Потом, часам к семи вечера, когда на кладбище никого, кроме сторожа и его собаки, не осталось, серебряный катафалк перекатили через дорогу — на второе еврейское кладбище.
Второе еврейское кладбище не работало уже лет десять, и у ворот его висело объявление, адресованное родственникам покойников. Эти родственники предупреждались, что если в течение трех лет они не дадут о себе знать записями на памятниках, то памятники будут признаны бесхозными. Месяц назад объявлению исполнилось четыре года, и каждый день с кладбища увозили штук по двадцати бесхозных памятников. Памятники были добротные, из настоящего каррарского мрамора, обработанного маэстро из Болоньи и Модены. Люди, которые помнили старое время, утверждали, что еще при Николае цена каждому такому памятнику была минимум тысяча червонцев. Золотых червонцев.
Снятые, но еще не увезенные памятники громоздились на кладбищенском подворье, между мертвецкой с провалившимся куполом и склепами раввинов. Склепы были мраморные, и на стенах их, обращенных к востоку, значились имена ребе Шимона Ляховецкого, ребе Натана Лурье, ребе Ария Вовси и других, над которыми хорошо потрудились осенние дожди и весенние ветры, бьющие могильным плитам в лицо.
Один раз в год, накануне рошгашана, покойников навещал ребе Иосиф Диамант. Он приходил сюда исправно каждый сентябрь, за исключением сентября 1952 года. Но в первый месяц осени 1953 года он снова пришел к ребе Шимону Ляховецкому, ребе Натану Лурье, ребе Арию Вовси — пришел прямо из гостеприимного дома епископа Одесского и Херсонского Бориса, который немало содействовал восстановлению гражданской чести Иосифа Диаманта и возвращению его на должность одесского раввина.
Ребе Иосифу было уже под восемьдесят — возраст, в котором вспоминают предков не только из почтения и любопытства.
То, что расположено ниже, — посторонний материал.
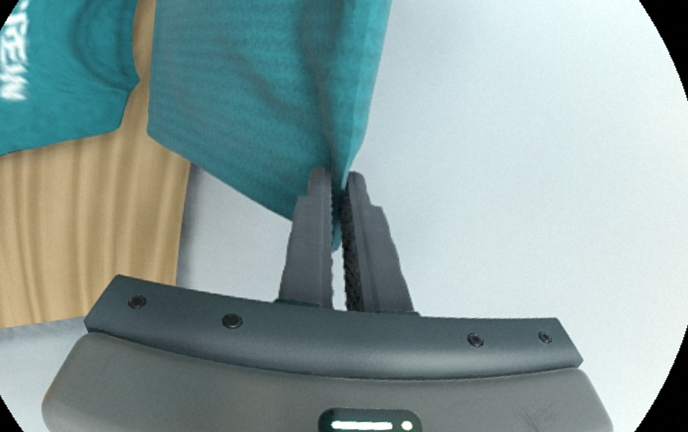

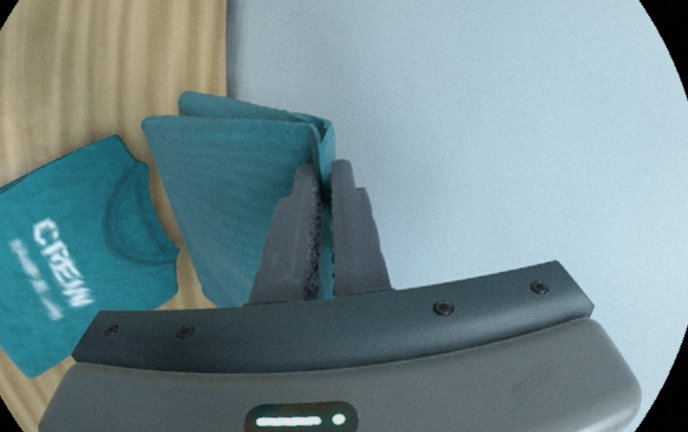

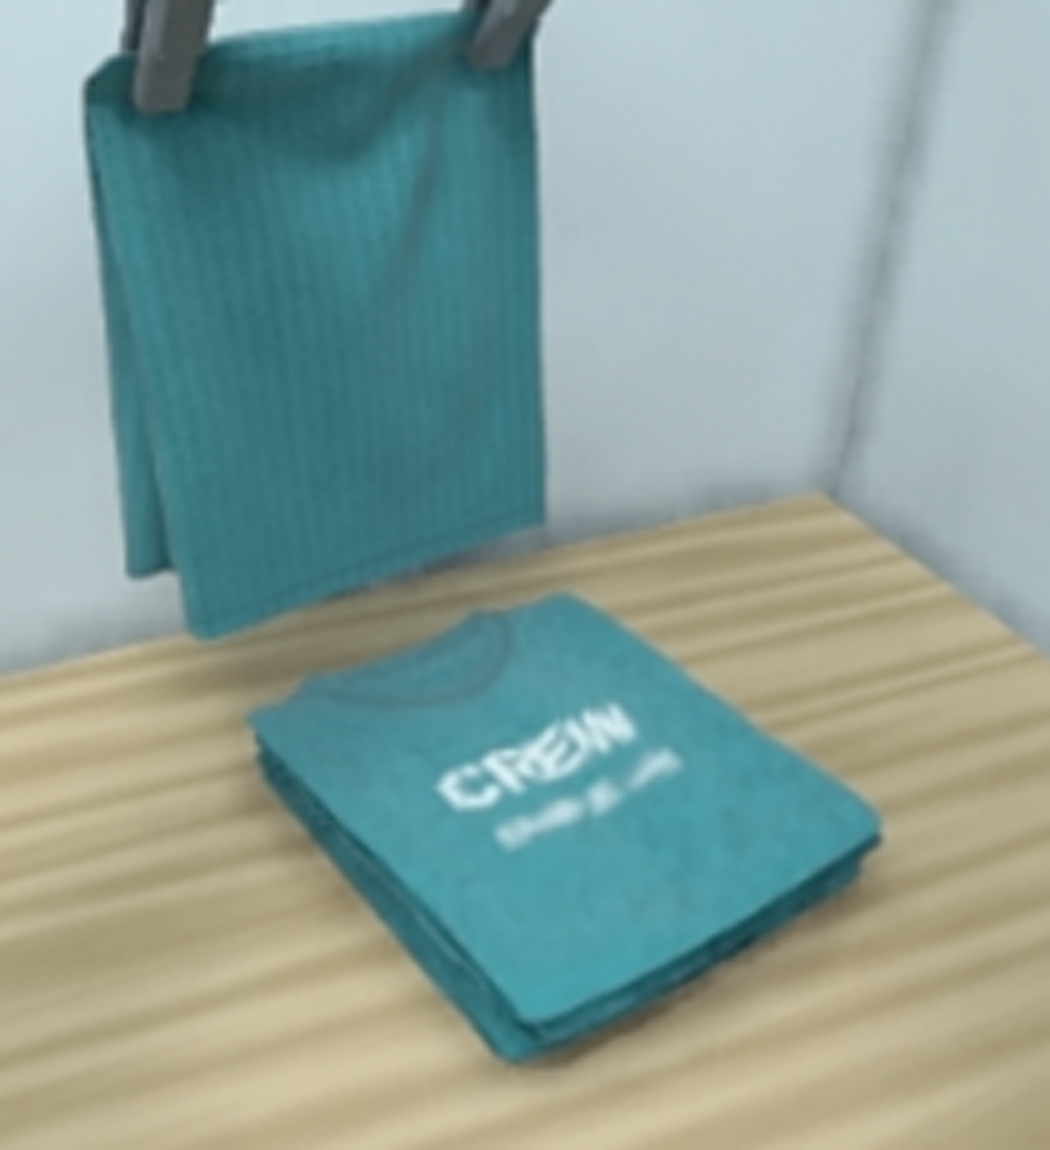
Он рассматривал клочок земли слева от стены раввинов. Этого клочка ему вполне хватило бы, если бы городские власти сделали для него, раввина, исключение. Строго говоря, ничего сверхъестественного в этом допущении не было, и ребе склонялся к мысли, что самое главное в таком деле — найти нужного человека. А жизнь учит нас, коль скоро возникает важное дело, появляются и нужные люди.
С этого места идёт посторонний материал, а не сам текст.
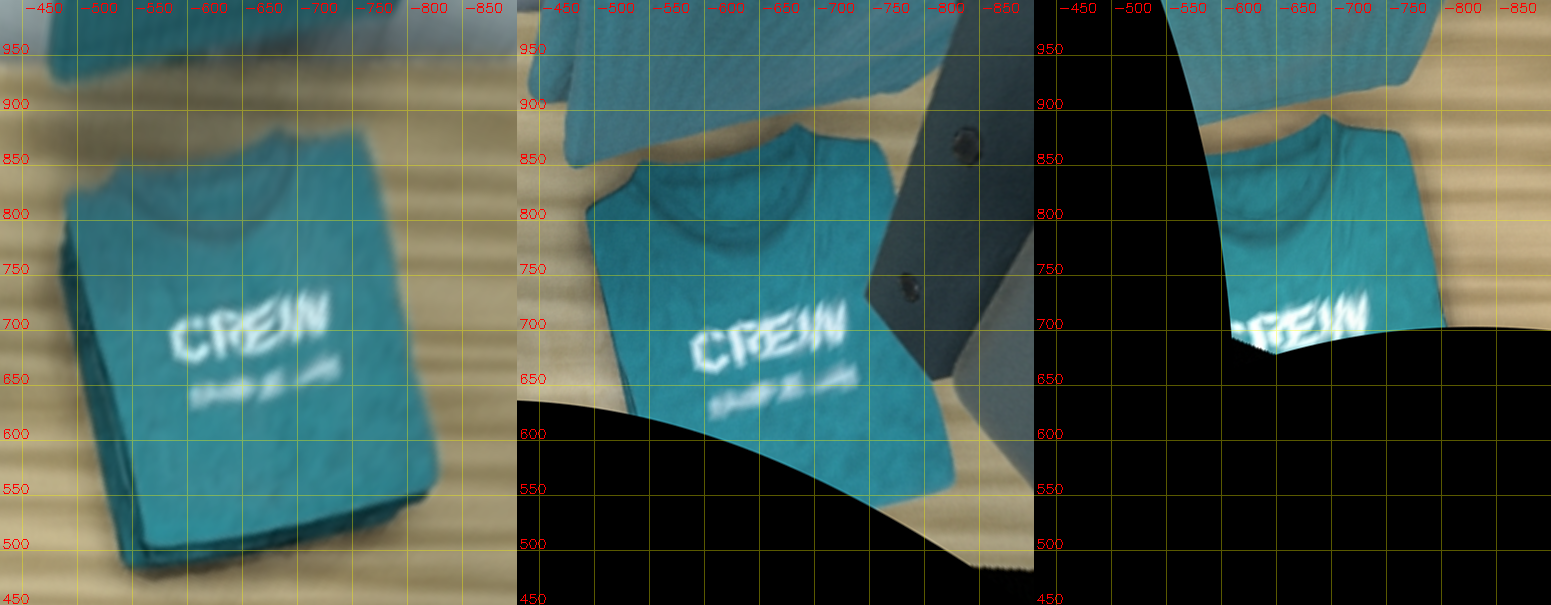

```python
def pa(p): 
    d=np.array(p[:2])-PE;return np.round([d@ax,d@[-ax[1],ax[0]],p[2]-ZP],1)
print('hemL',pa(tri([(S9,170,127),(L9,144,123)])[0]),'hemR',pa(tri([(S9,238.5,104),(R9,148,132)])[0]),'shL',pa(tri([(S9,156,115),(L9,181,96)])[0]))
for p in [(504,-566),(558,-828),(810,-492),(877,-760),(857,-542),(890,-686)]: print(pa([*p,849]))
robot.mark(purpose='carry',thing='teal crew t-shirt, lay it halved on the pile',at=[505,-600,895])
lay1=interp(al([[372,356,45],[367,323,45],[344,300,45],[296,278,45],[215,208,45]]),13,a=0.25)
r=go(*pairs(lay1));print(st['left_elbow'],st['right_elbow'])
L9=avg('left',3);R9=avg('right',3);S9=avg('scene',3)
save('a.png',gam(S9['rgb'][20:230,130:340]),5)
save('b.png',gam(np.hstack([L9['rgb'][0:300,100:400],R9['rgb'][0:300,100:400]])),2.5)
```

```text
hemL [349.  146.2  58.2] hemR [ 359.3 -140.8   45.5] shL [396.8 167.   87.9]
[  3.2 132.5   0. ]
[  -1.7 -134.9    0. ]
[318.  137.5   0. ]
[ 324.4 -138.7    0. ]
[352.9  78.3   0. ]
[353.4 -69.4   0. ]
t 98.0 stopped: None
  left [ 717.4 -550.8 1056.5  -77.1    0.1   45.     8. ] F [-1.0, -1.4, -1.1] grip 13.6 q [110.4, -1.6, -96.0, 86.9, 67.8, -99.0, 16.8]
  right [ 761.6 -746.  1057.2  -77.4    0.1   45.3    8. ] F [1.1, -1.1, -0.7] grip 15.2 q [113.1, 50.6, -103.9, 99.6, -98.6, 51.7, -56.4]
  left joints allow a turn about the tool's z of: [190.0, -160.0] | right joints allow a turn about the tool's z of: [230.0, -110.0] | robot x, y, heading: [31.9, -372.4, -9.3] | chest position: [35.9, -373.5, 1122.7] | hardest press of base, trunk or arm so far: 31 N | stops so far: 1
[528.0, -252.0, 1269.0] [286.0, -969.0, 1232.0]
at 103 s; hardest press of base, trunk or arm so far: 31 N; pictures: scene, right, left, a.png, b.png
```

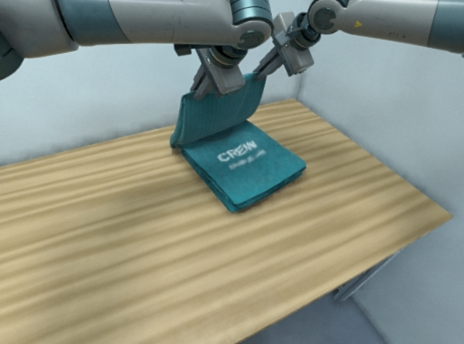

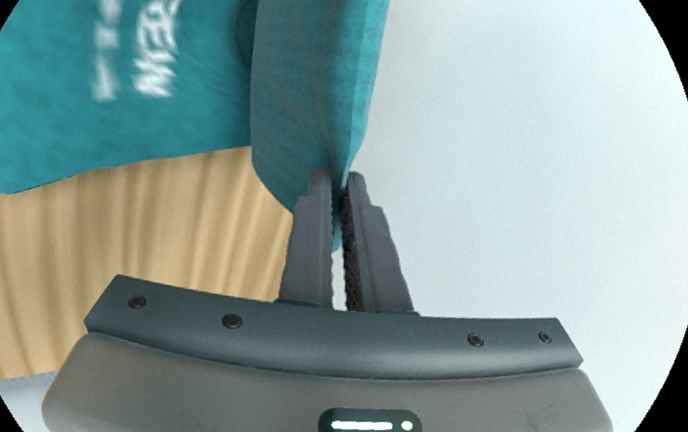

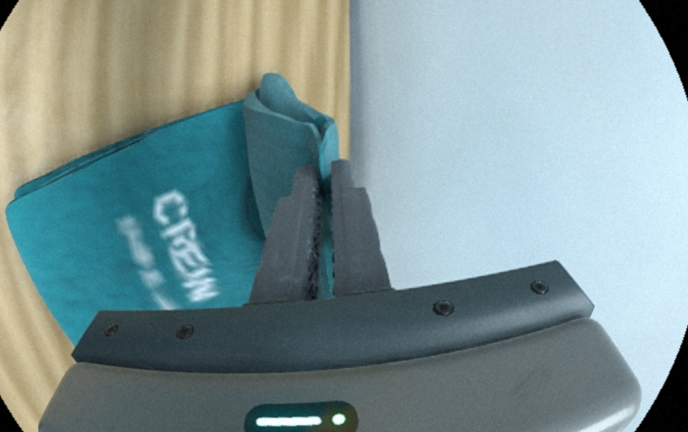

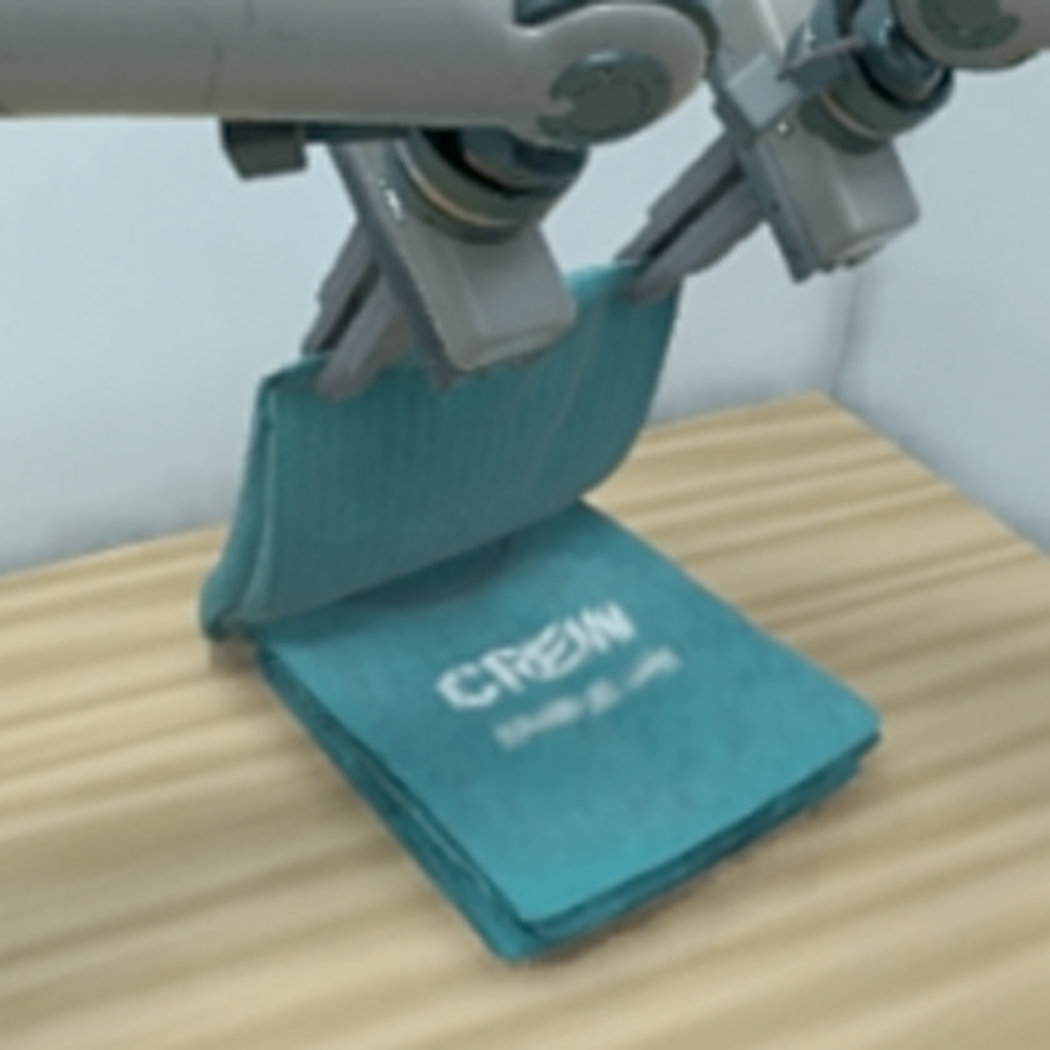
Но, как говорится, человек предполагает, а бог располагает — и Иосифу Диаманту так и не суждено было сыскать нужного человека.
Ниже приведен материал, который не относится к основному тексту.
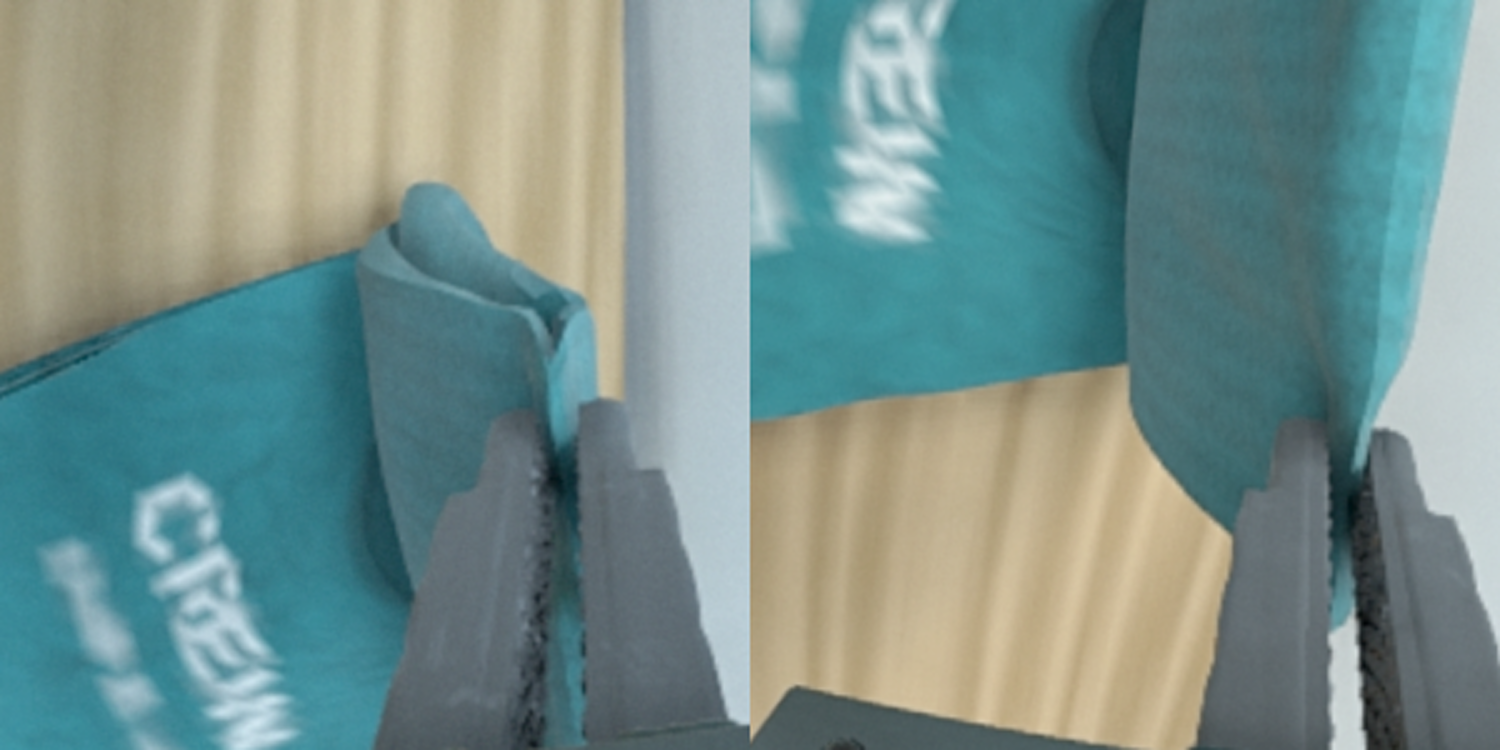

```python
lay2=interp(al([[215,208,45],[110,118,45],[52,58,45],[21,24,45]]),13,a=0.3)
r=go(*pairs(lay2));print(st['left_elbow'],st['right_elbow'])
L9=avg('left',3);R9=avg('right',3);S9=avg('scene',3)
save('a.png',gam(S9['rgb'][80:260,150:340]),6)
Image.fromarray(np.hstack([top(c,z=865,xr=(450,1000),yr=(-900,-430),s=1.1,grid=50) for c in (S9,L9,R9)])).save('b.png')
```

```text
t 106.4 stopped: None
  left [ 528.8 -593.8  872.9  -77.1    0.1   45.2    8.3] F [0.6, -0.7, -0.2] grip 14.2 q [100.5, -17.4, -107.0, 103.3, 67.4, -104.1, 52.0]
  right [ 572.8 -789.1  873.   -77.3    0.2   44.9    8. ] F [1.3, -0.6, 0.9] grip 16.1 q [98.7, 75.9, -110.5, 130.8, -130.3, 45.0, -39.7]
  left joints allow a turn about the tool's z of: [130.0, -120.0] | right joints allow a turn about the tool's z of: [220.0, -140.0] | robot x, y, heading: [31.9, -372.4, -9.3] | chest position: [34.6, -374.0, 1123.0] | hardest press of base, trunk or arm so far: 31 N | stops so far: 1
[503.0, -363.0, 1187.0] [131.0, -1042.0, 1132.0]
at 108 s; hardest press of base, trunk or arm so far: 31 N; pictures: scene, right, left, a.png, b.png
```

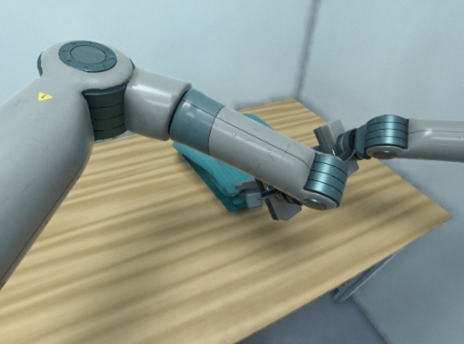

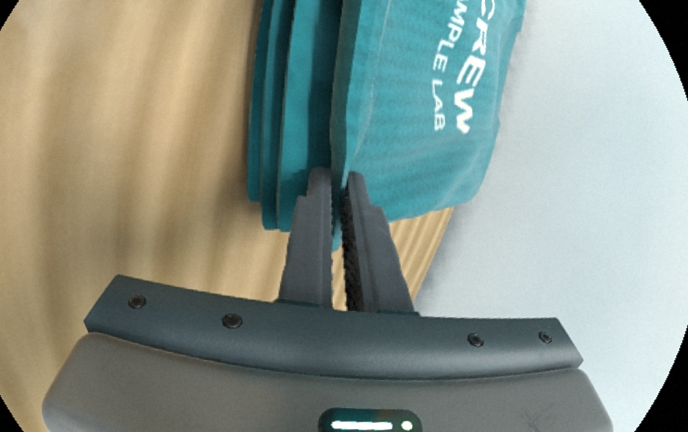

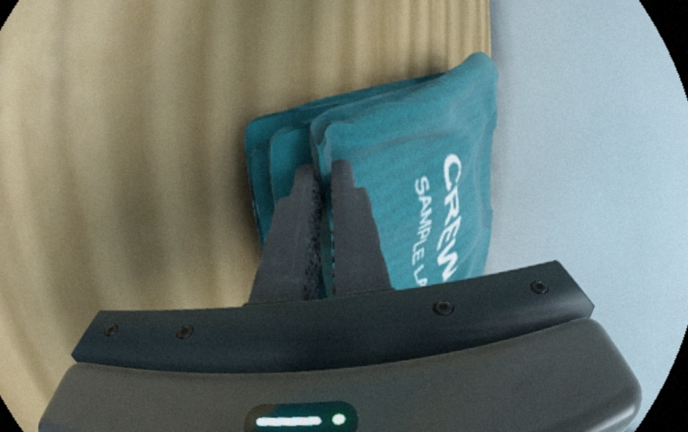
Сначала смерть заявилась к ребе Иосифу в виде легкого сезонного катара, настолько легкого, что даже самый проницательный человек не признал бы ее в этом обличье. Потом она вдруг обернулась эмфиземой и двусторонним отеком легких, и в этом обличье ее не мог не узнать даже самый последний дурак. Должно быть, именно он, этот дурак, в девять утра пустил слух, что ребе уже готов, хотя на самом деле ребе подвел итоги часов пять спустя, между двумя и тремя часами пополудни.
Когда прошел этот дурацкий слух и люди со двора хлынули в квартиру, сиделка Роза Куц, багровая, разъяренная, встала у двери и солдатским голосом потребовала тишины и покоя, потому что ребе хочет поговорить с богом, а здесь гам стоит такой, что даже конского ржания не услышишь, не то что господнего гласа.
— И вообще, — Розалия Куц притворила двери поплотнее, — вообще это неприлично: можно подумать, что вы торопите ребе. Евреи, я вам говорю, это производит нехорошее впечатление.
Голова Розы была повернута вполоборота к толпе, и люди видели редкой красоты профиль тридцатипятилетней женщины. Но обращенная к двери левая половина ее лица, с голубым протезом в глазнице, была изуродована трижды — осколком снаряда, чадным пламенем горящего тягача и ножом хирурга. В тысяча девятьсот сорок первом году Роза Куц, комсомолка, двадцать пятого года рождения, образование — восемь классов, неподалеку от казахстанского города Кзыл-Орда сказала своей маме "До свиданья, мама!” и пересела из гражданской теплушки, которая шла на юг, в другую, солдатскую, которая шла на север. В октябре сорок четвертого года Роза вернулась к маме, на Костецкую, тринадцать. Увидев дочь, мама отыскала свободное место на стене и минут десять подряд колотилась об это место головой. Потом, когда силы и сознание оставили ее, и тело, скользнув по стене, шмякнулось на пол, дочь подняла ее и перенесла на постель. В этой постели она пролежала пять недель, до того дня, когда пришло извещение, что ее муж и Розочкин папа Ефим Куц пал смертью героя в пяти километрах от венгерского города Секешфехервар.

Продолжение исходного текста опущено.